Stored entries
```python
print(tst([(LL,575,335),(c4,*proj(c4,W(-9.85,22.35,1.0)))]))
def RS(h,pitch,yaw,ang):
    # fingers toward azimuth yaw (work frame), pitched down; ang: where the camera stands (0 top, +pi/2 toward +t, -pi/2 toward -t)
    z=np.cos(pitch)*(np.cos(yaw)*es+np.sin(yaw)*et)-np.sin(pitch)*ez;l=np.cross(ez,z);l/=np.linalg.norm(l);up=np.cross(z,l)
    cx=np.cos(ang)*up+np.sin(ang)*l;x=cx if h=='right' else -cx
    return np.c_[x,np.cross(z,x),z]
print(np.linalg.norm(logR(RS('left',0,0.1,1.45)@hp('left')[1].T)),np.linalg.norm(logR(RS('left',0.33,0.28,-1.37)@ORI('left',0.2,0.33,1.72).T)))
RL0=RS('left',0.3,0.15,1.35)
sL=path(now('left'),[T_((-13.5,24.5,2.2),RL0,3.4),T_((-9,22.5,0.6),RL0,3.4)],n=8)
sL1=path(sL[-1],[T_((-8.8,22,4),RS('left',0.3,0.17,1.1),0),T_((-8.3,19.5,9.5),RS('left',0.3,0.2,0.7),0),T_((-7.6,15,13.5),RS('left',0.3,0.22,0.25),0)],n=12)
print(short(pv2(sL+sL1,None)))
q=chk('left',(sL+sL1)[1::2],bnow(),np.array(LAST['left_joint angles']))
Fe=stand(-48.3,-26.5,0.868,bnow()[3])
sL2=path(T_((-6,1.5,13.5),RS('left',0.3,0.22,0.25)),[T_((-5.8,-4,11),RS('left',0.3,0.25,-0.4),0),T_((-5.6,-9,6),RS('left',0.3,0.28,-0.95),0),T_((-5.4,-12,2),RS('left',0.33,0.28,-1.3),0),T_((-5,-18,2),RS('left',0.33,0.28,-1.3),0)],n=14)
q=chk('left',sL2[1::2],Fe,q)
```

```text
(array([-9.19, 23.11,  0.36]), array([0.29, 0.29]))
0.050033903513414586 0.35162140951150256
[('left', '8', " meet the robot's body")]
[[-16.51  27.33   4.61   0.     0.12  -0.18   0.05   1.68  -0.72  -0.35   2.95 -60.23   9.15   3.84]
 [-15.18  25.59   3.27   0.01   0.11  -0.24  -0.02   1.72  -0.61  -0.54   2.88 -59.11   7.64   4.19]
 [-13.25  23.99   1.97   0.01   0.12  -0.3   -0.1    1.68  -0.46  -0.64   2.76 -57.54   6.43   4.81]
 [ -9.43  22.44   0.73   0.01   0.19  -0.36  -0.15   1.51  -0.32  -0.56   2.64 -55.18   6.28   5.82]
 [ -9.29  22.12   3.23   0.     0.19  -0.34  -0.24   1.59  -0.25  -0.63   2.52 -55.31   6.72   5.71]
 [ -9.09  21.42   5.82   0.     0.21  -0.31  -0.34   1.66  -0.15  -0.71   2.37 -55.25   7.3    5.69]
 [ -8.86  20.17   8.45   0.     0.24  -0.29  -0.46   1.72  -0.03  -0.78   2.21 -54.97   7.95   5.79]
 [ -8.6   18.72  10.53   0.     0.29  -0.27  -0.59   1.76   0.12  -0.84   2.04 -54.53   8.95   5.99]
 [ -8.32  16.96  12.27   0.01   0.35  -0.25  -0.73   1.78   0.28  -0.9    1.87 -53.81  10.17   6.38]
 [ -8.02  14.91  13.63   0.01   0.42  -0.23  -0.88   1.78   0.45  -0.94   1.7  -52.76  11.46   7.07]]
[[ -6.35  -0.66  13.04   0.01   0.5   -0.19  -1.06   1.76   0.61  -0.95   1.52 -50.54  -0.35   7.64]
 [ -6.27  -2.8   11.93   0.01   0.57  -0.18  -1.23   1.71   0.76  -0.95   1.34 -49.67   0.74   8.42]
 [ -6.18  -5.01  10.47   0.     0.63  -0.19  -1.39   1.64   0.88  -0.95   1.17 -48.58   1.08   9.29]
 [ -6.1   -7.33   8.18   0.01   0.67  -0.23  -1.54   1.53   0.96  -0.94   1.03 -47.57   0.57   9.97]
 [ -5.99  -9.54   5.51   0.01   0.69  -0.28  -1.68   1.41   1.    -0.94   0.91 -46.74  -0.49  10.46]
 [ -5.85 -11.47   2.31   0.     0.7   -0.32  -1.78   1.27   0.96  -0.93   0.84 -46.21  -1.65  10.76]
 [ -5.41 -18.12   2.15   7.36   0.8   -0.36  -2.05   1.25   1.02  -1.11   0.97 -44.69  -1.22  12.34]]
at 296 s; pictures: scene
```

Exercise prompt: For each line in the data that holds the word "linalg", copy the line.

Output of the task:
    z=np.cos(pitch)*(np.cos(yaw)*es+np.sin(yaw)*et)-np.sin(pitch)*ez;l=np.cross(ez,z);l/=np.linalg.norm(l);up=np.cross(z,l)
print(np.linalg.norm(logR(RS('left',0,0.1,1.45)@hp('left')[1].T)),np.linalg.norm(logR(RS('left',0.33,0.28,-1.37)@ORI('left',0.2,0.33,1.72).T)))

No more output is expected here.